There were no corridors, no warren of rooms and hallways packed with cages and wheezers. There was just one immense space covering almost the entire width and breadth of the building, the stairway and lift shaft right in the middle of it. A bare oak floor stretched in ev
ery direction to walls of red glass which towered right the way to the ceiling ten metres or so overhead. Sunshine poured through those windows, turned into a bloodlight so thick and rich it made me feel as if I could drown up here.
The tinted glass drenched the space in shadows, but I could make out shapes silhouetted against all four walls, dotted seemingly at random around the room. It took me a while to realise that they were trees, maybe fourteen or fifteen of them. I held my breath, listening for any sign of life, but other than my own racing heartbeat, there was silence.
I took a step forward, heading for the nearest tree, my arm held out in front of me, ready to strike at the first thing that moved. But those dark shapes remained motionless, as calm as if they had been carved in stone.
And that’s exactly what they were, I realised when I was close enough to touch them, an orchard of rock. There was nothing else up here – at least nothing I could make out in the sulking red gloom – no furniture, no equipment, the floor dominated solely by these bizarre decorations.
I moved to the next tree, its gnarled and twisted trunk reminding me of the bodies of the berserkers. There were no leaves on these sculptures, just barren limbs raised like a forest of skinny arms, knotted with each other into a web of sinew and bone which almost completely covered the ceiling. I reached out and touched it, the rock as warm as human skin and pulsing almost as if it had a heartbeat. I knew it was my imagination, but it still creeped me out.
Not half as much, however, as what I saw next.

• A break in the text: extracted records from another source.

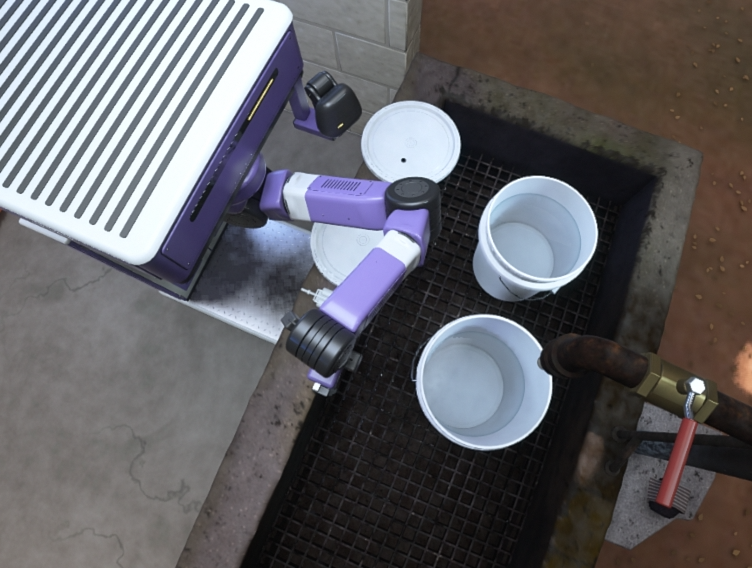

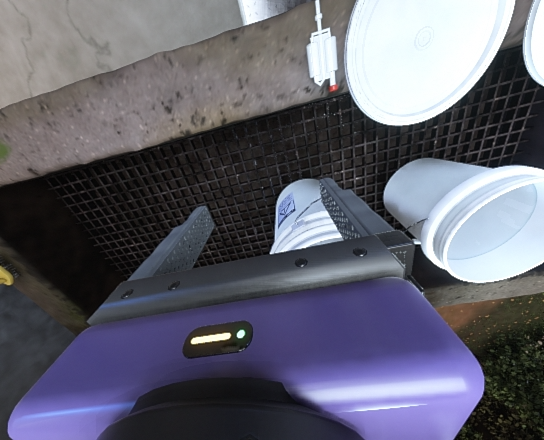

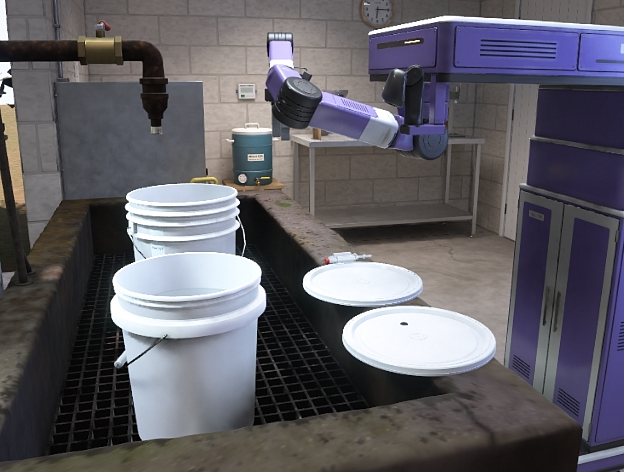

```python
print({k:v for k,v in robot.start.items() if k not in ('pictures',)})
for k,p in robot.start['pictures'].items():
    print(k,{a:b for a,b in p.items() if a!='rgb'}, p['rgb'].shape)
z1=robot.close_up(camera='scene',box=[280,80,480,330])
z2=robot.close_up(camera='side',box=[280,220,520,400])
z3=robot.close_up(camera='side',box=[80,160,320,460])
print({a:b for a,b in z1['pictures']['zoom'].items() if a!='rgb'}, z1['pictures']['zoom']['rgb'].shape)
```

I crossed the room diagonally, reaching the next tree. I almost dismissed it, thinking it was the same as the others, until I caught sight of what was nailed to the trunk.
It was a body, a man’s, stripped naked, his modesty preserved by an apron of coiled guts that spilled from his stomach. The bark of the tree was scarred and blackened, as if it had been on fire. And the man too seemed as though he had been burned. Yet his face was strangely serene, gazing out over the penthouse with the look of a loving father watching a sleeping child. I studied the figure. On closer examination I saw that he was much younger than I’d first thought, not much more than a kid, little older than me. But I’d seen that face before, an older version of it, on the bronze statue outside the tower. I knew who this person was.